Lightfoot detailed what the new order entails.

“In the Chicago Recovery Plan, we invested $10 million in a three-year reentry workforce program for training and wrap-around supports for residents to attain employment and stabilization, and $3 million in community legal services like expungement and record sealing,” she added in a press release. “There is still much work to be done, but these are steps in the right direction to build a truly Second Chance City.”  

In the spring of 2021, Lightfoot also convened a multi-sector Returning Residents Working Group to shape city policy in that area. With the group made up of community leaders, advocates and residents with lived experience, the goal is to create a program that better supports returning residents.

Lightfoot leans on personal experience.

“As the sister of a man who spent more than a decade of his life incarcerated, I have seen firsthand the incredible barriers and challenges faced by people seeking to rebuild and reshape their lives as they exit the criminal justice system,” she said. “When I became mayor, I knew that I owed it to my brother, and the millions of people facing those same challenges that he faced, to ensure that Chicago became a welcoming city for people who have paid their debt to society and are seeking to build productive and meaningful lives post-incarceration.”

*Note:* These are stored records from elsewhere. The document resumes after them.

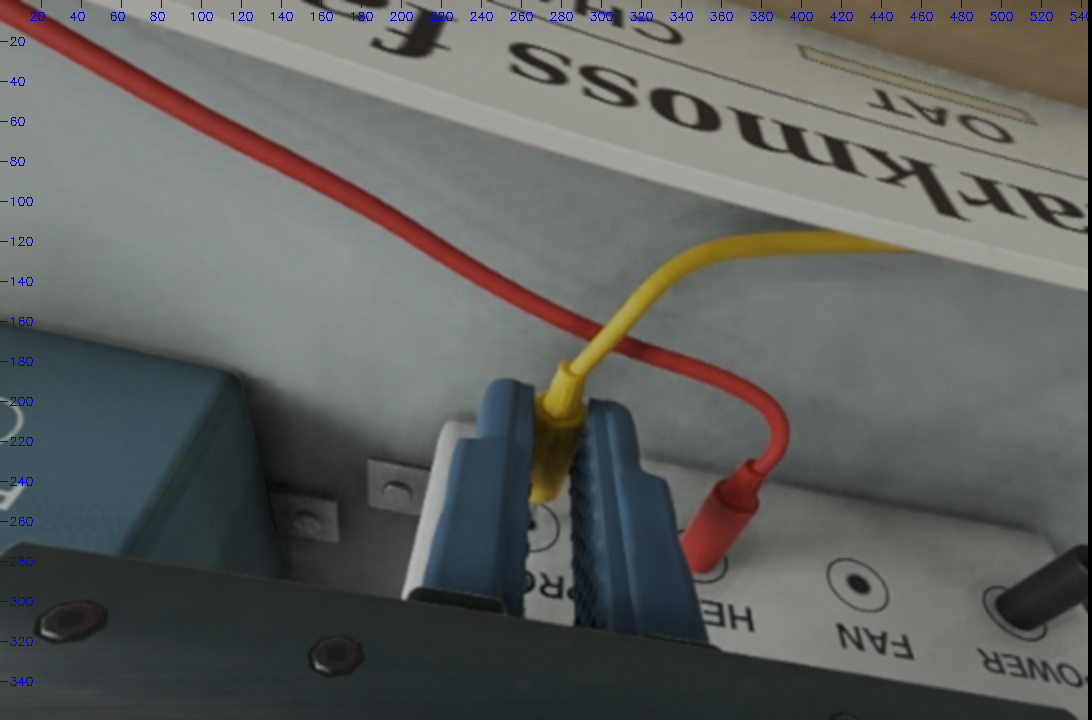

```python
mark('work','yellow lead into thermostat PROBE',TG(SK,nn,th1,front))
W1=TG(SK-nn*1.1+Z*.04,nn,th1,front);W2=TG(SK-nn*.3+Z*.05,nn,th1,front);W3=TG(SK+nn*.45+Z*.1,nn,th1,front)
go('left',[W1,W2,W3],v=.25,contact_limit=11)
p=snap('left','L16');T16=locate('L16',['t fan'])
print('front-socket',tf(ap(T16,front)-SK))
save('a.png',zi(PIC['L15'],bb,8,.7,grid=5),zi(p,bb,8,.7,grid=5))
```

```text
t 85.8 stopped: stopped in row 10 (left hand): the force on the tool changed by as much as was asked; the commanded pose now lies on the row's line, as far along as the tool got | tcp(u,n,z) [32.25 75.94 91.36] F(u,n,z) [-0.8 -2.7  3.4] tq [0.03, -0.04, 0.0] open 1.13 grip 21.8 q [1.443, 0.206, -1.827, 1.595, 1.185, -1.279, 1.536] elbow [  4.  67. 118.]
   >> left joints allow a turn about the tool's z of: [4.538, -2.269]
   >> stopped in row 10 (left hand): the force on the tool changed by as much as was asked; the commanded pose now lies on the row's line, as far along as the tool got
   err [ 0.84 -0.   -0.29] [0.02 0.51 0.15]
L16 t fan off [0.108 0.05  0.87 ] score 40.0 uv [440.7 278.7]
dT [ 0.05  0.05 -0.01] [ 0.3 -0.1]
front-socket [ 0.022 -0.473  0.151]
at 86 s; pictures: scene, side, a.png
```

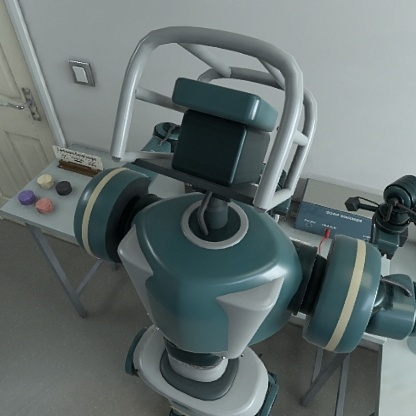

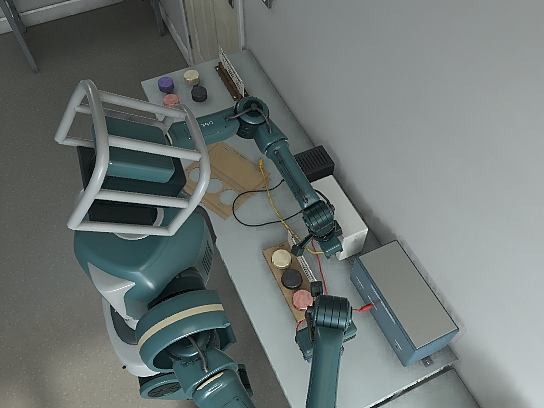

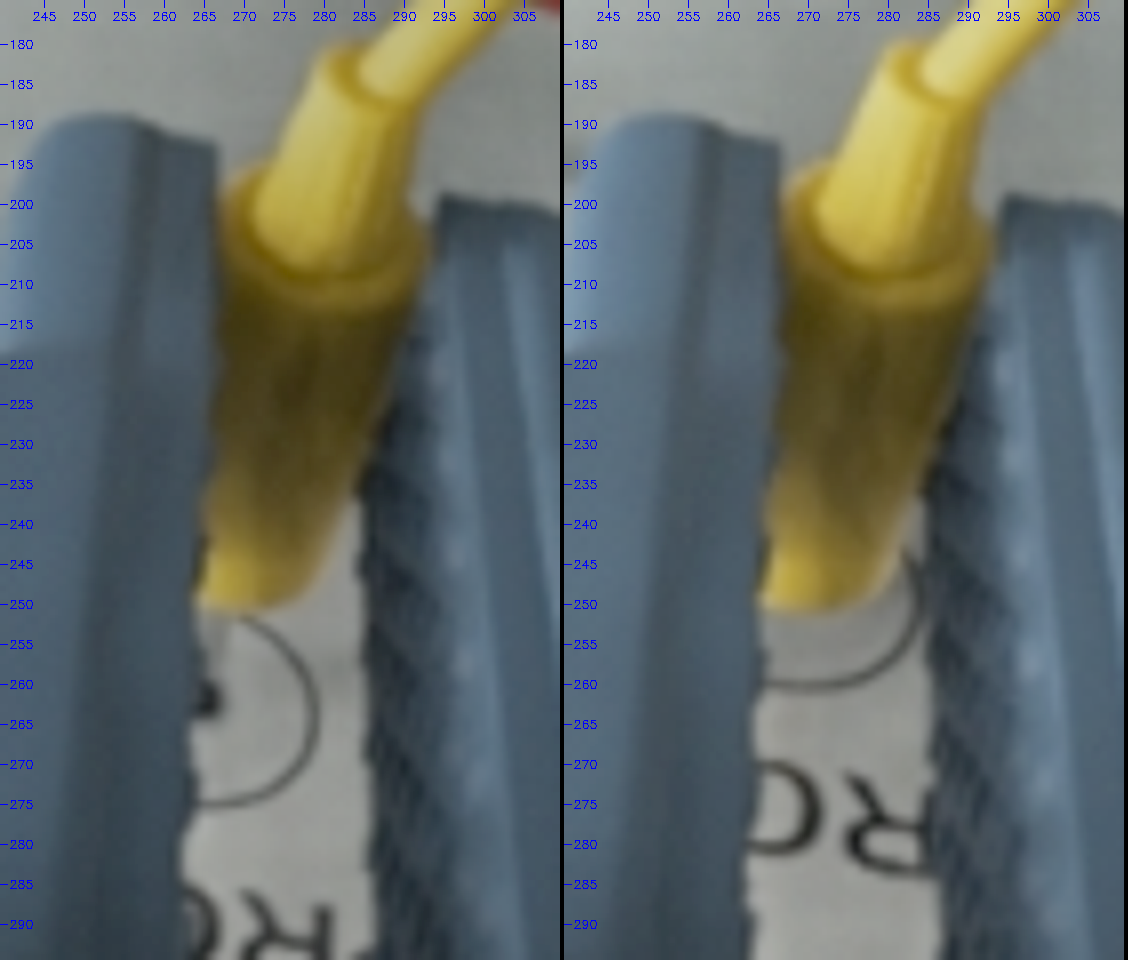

Going back to 2005, a study on recidivism followed 401,288 state prisoners who were released in 2005, finding that approximately 68% of them were arrested again within three years and 83% of them had been arrested again within nine years, at which time the study had concluded.

This year, the violence in Chicago has only escalated, with the city’s shooting and homicide numbers over the first eight months of the year outpacing last year’s totals, WTTW reported.

In the month of August alone, Chicago recorded 78 homicides, making it the second deadliest August in more than two decades, according to ABC7. The most recent totals included the death of police Officer Ella French, who was fatally shot during a traffic stop not long before her 30th birthday. With COVID-19 also wreaking havoc, 2020 ended with Cook County recording a record 16,049 deaths for the year.

In 2020, the number of shootings and murders in Chicago jumped by more than 50%, with murders up to 769 from 495 in 2019.